Here’s where my issue with my current doctor comes to light. She agreed that I could stop using it but when we talked about what treatment plan to follow next we had different opinions. She wanted to go back to a previously tried 24 hour insulin, which I pointed out advertised itself as staying in the system for up to 42 hours, and instead of the 7 units I had tried before increase it to 25 units. Someone must not have looked at her crib notes on me. Go back to an insulin that did not work before and increase the dosage. Great plan.

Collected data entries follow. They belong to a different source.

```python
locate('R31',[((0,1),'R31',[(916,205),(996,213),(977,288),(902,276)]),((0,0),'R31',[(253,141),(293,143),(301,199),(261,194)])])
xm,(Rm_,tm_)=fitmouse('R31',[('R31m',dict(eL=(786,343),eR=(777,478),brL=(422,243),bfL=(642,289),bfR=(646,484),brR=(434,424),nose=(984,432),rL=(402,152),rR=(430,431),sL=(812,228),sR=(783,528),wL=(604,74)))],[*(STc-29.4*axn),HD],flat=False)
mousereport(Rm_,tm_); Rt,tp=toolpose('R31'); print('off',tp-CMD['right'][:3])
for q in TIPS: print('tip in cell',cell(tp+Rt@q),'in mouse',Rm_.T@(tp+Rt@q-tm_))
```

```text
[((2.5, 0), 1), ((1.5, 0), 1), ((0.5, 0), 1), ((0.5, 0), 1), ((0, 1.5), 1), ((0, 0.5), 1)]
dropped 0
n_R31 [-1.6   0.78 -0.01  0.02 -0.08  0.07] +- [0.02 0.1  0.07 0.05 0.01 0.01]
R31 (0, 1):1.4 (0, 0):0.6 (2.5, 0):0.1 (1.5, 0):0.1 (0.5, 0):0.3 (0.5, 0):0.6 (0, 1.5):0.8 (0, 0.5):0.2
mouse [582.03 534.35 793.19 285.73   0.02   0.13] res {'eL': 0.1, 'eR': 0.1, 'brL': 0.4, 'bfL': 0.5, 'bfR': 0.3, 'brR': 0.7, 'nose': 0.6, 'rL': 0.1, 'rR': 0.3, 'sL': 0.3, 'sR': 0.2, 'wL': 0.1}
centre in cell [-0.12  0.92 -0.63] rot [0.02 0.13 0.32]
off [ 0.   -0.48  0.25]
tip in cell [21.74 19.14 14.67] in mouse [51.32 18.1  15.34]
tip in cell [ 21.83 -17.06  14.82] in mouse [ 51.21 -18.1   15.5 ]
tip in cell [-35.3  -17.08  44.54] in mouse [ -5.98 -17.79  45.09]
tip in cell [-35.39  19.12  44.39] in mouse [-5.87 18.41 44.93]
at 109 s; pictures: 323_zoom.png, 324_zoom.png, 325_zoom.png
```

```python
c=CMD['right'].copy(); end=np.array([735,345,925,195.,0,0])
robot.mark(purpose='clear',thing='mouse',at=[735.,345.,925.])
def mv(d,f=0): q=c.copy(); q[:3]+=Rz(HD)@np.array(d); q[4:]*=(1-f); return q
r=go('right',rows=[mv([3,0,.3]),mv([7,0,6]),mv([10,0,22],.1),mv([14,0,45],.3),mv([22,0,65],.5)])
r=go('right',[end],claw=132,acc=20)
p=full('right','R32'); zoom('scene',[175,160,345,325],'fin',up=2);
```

My plan was to go old school. Old school such as back years ago and use a 12 hour insulin instead of 24 hour and take it twice a day. It would allow changing the dosage from day to night and being stuck with one dose for all day. More in the morning when I get home and my sugar level rises and a lower dose at night when it drops and I need less. The second opinion doc agreed. I had already stopped the pump and was using an old bottle of NPH insulin to get started on this plan already. We had been arguing about this issue already for over 3 weeks. I did my research and was close to where I needed to be but we are still closing that magic number. Still need to lower it some more from the looks of my CGM charts.
Butting heads with the old doc and running into a wall of treatment have pushed me into looking for another doctor. Again, the current one is not a bad one but she is in over her head with me or so it seems to me. She likes all these new gadgets. I like some of them but if it does not work lets drop it and move on to something better. I did not say newer, just better. I actually used the phrase “quit beating a dead horse” with her once. Frustration had grown high that day. We will have to see how this decision pans out for me a few months from now.